O Banco Central Europeu exige que o Novo Banco (NB) aumente o capital em mil milhões de euros, por causa da exposição da instituição bancária a grandes devedores, avança a SIC. Por causa disto, a administração no Novo Banco já fez 850 milhões de provisões entre o final de 2014 e este ano.

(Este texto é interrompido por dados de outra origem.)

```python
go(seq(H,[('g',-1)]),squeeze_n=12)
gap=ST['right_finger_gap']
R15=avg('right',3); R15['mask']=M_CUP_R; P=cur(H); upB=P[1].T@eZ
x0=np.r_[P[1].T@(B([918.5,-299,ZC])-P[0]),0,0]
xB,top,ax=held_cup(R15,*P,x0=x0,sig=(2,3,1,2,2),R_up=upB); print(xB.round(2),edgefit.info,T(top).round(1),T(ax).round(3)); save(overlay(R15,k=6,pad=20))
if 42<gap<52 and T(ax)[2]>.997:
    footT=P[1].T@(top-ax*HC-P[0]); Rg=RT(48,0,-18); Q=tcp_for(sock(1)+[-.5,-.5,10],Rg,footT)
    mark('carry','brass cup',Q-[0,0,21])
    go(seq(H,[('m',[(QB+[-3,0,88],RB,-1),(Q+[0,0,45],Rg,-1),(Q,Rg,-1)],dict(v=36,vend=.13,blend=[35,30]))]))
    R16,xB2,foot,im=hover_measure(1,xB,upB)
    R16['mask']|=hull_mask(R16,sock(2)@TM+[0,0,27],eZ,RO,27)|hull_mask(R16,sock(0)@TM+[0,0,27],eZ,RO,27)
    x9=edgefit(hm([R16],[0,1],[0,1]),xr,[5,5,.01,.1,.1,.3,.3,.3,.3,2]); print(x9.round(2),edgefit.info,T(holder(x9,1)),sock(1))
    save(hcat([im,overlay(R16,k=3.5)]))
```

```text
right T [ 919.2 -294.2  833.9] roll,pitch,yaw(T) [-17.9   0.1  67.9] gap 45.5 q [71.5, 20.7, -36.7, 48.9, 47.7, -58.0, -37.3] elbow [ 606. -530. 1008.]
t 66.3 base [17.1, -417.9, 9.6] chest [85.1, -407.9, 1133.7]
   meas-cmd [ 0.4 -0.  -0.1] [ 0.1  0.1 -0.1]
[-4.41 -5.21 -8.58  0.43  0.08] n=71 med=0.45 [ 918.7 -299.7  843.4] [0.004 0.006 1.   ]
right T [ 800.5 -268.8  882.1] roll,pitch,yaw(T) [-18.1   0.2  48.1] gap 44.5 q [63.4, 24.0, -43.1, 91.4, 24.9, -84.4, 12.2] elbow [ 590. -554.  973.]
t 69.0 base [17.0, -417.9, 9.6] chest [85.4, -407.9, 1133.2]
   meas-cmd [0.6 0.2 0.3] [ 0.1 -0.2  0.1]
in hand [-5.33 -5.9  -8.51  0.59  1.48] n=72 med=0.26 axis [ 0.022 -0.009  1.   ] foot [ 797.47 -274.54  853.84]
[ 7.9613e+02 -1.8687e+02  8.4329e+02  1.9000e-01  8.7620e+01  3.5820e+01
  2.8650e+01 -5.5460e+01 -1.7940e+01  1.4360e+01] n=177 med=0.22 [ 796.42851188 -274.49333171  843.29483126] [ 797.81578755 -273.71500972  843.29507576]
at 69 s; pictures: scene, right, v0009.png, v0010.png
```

O Observador sabe que os resultados do primeiro semestre de 2015 do Novo Banco deverão ser hoje entregues ao Banco de Portugal, apenas dois dias antes de os três candidatos à compra do banco entregarem as propostas revistas. As contas estão longe de um resultado positivo, apesar da redução de custos (em período comparável), se aproximar dos 7%, segundo fonte do banco – incluindo a saída de mais de 400 trabalhadores desde a entrada de Stock da Cunha para a liderança do banco.

O problema maior está, no entanto, em cerca de 50 grandes devedores que o BCE diz serem de alto risco. O resultado dos testes de stress feitos ao banco revelaram grandes riscos de incumprimento nos créditos concedidos a grandes empresas e acionistas, créditos estes concedidos ainda pela administração de Ricardo Salgado.

Ao que diz a SIC, a Anbang, Fosun e Apollo tinham já conhecimento desta exigência do BCE, tendo adaptado as suas propostas face a essa circunstância. A última informação escrita na imprensa apontava, por exemplo, para uma das propostas chinesas ser de 3,2 mil milhões, mais mil milhões precisamente para recapitalização.

A recapitalização inicial do NB foi de 4,900 mil milhões de euros. Os resultados dos testes de stress, realizados com o balanço de 2014, vão ser revelados no final de outubro deste ano, segundo a SIC.